Lilly posted 2008 revenue of $20.4 billion, which then peaked at $24.3 billion 2011—the year Zyprexa’s U.S. and European patents expired.
But this year, Lilly will pull in revenue of just $19.7 billion, according to the estimates of Wall Street analysts. That’s down more than 14 percent from 2013 and more than 18 percent from 2011. It will take years for Lilly to get back to its 2011 peak.
During that same time period, Lilly eliminated more than 5,500 jobs. The pain has been especially acute in the Indianapolis area, where Lilly employs nearly 2,000 fewer local workers than it did in early 2008. It had 10,735 Indianapolis-area workers as of Sept. 30, with another 1,030 around the state.
With average compensation—including wages and benefits—of $143,000 per Hoosier employee, Lilly’s shrinking workforce is a negative for the local economy.
Some of those jobs have moved over to other companies but stayed in Indiana, as when Lilly sold off its Greenfield Laboratories to New Jersey-based Covance Inc. It did something similar in Lafayette, selling its Tippecanoe manufacturing facility to Germany-based Evonik Industries AG.
“Leading up to and through this period of patent expirations, our management team made disciplined choices so that we could invest to drive growth in key brands, geographies and businesses and replenish and advance our pipeline,” Lechleiter said. “We stayed focused on executing our strategy, and I'm proud of the results we've delivered to date.”
Lechleiter, a scientist by training, rejected two major demands from investors and analysts: he refused to do a major merger with another large pharmaceutical company, in large part because the record of other pharmaceutical megamergers has been negative for research and development. Also, Lechleiter kept investing in R&D, in spite of investors’ calls to cut it.
In 2013, Lilly spent 23.9 percent of its sales on R&D—the highest ratio among all major pharmaceutical companies, according to the Wall Street Journal.
“We increased our R&D spending as a percentage of revenue over this period. Again, investors have said to us and to other companies, ‘You’re spending too much on R&D, you’ve not been productive with it, you need to slash R&D and return that cash to shareholders.’ We think that’s absolutely the worst thing you can do in an industry where R&D is the lifeblood and where these investments are long term in nature,” Lechleiter said in an interview with the Wall Street Journal published Oct. 19.
Lilly stock price has risen 33 percent this year—best among large pharma companies and five times faster than the broader markets. But Lilly remains a controversial stock among analysts.
According to Thomson Reuters, 12 analysts rate Lilly’s stock as hold or underperform—categories which are typically interpreted as a suggestion to sell. Nine analysts rate Lilly’s stock as either a buy or strong buy.
The bear case highlights that the new drugs Lilly is bringing to market are second and third entrants into their respective markets, which will keep their sales modest.
“We Remain Cautious, Would Take Profits Here,” is how BMO Capital Markets analyst Alex Arfaei titled his Oct. 23 note to investors on Lilly.
But the bull case is that Lilly’s new drugs are relatively low-risk, meaning that Lilly is sure to get some revenue for them.

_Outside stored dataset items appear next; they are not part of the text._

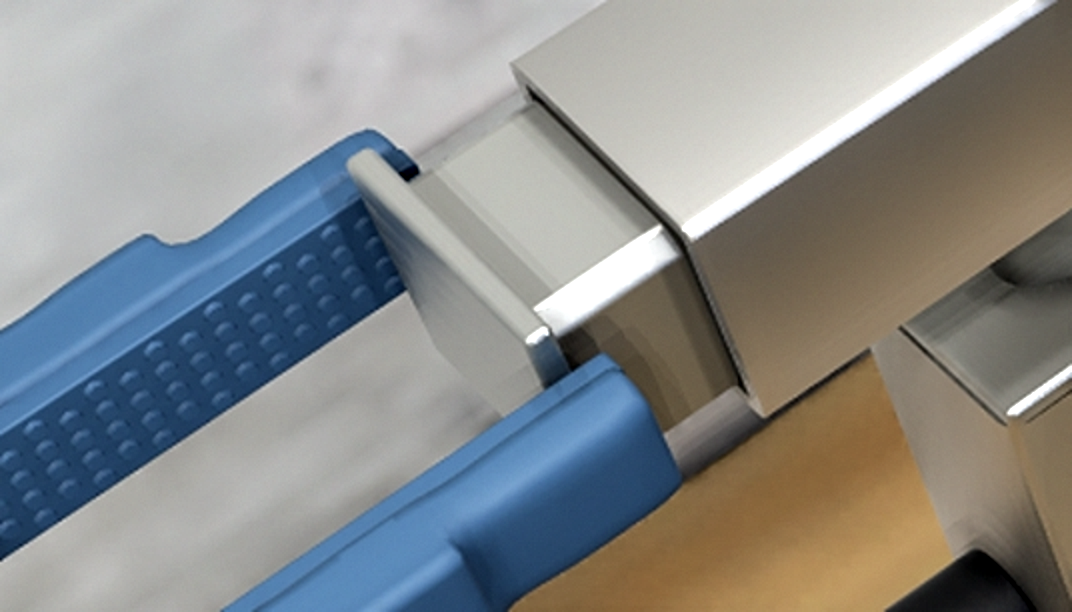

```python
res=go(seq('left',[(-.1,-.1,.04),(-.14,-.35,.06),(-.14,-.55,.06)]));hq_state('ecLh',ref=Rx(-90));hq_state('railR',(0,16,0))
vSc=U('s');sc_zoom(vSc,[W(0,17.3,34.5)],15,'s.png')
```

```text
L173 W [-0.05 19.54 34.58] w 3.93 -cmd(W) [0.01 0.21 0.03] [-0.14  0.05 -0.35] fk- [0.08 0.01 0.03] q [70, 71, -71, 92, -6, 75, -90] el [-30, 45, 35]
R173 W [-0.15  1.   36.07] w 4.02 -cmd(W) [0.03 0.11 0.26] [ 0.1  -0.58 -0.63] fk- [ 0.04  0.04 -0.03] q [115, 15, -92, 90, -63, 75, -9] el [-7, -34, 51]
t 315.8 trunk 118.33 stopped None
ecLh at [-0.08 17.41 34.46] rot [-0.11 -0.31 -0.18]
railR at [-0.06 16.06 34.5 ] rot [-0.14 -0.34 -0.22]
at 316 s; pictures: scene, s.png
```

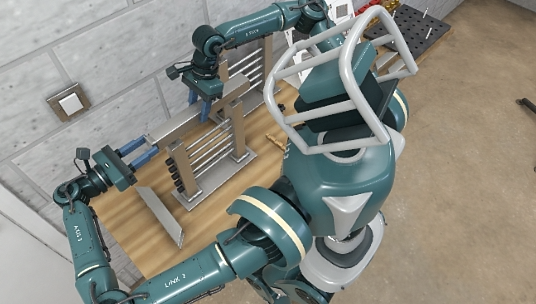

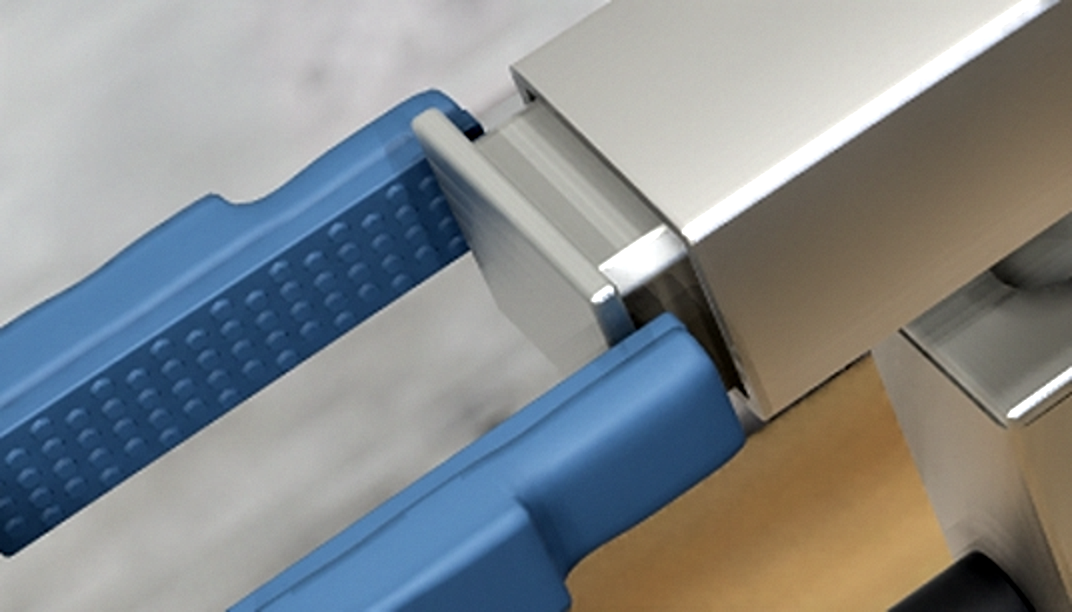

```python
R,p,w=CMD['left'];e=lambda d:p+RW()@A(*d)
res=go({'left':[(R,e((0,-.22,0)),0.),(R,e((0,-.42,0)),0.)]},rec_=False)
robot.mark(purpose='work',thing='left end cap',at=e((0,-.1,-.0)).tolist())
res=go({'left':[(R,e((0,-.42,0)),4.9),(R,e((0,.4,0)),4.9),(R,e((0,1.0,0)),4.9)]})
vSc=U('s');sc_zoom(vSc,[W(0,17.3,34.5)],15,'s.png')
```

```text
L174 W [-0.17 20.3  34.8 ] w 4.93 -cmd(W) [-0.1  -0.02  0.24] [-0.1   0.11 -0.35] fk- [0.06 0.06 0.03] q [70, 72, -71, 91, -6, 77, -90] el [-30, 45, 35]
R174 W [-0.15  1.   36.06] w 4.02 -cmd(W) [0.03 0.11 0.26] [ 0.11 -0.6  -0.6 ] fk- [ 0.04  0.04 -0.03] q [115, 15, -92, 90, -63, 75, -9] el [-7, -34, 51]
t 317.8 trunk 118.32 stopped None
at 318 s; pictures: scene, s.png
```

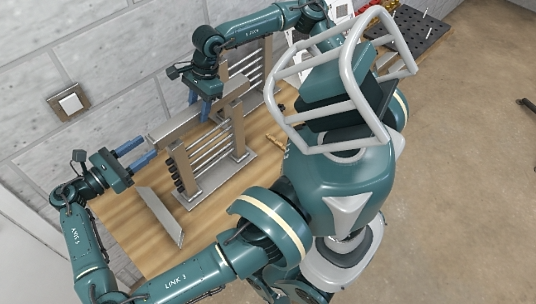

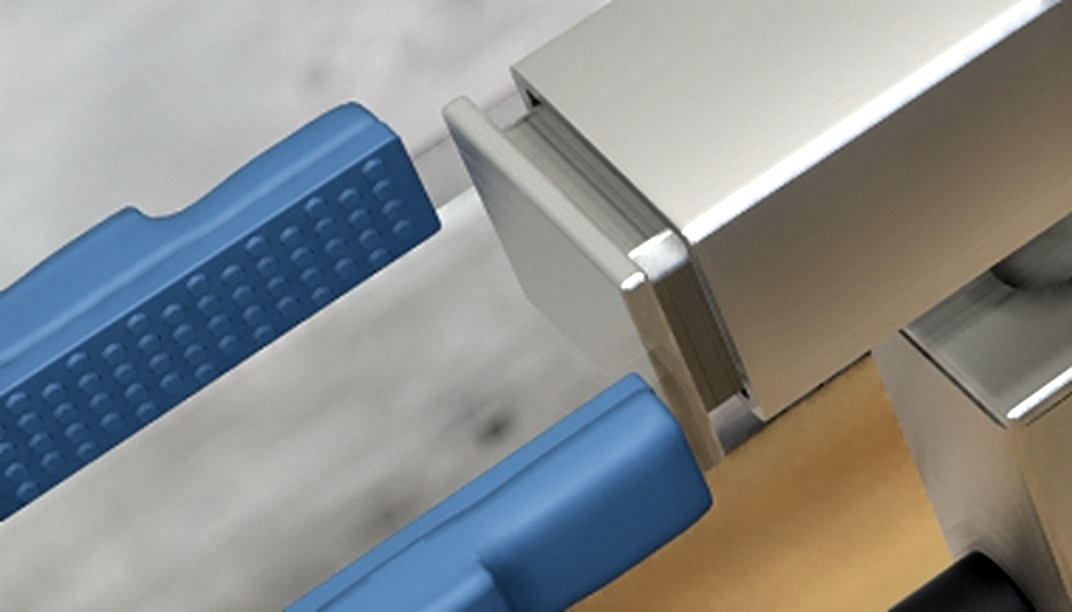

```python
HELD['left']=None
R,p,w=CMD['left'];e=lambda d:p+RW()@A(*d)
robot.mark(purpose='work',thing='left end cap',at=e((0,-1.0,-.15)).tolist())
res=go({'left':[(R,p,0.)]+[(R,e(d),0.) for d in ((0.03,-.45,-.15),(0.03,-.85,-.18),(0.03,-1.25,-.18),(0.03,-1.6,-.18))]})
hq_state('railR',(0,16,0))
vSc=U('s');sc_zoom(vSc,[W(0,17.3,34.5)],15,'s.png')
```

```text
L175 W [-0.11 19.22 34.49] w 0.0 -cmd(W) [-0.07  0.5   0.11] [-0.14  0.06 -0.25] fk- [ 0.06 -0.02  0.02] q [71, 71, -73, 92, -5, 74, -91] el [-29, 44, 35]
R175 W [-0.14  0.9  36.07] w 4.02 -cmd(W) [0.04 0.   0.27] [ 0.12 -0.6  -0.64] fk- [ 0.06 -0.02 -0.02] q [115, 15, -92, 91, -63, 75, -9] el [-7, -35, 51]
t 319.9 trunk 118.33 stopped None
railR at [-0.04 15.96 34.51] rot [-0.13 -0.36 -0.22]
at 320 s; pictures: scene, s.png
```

Then in a couple years, Lilly will start releasing human trial results of drugs that could be home runs: solanezumab for Alzheimer’s disease and evacetrapib, which is part of a new class of cholesterol drugs. Lilly is also working on a new drug, called a CGRP inhibitor, that could be an effective treatment for migraine headaches.
Bernstein Research analyst Dr. Tim Anderson, referring to Lilly by its ticker symbol, wrote in Oct. 23 note investors, “While still off in the distance a bit, the approach of evacetrapib data and solanezumab data could start to get investors excited again about the ‘what if they work after all’ scenario–these two drugs could be very large in size and transformative for LLY's financials.”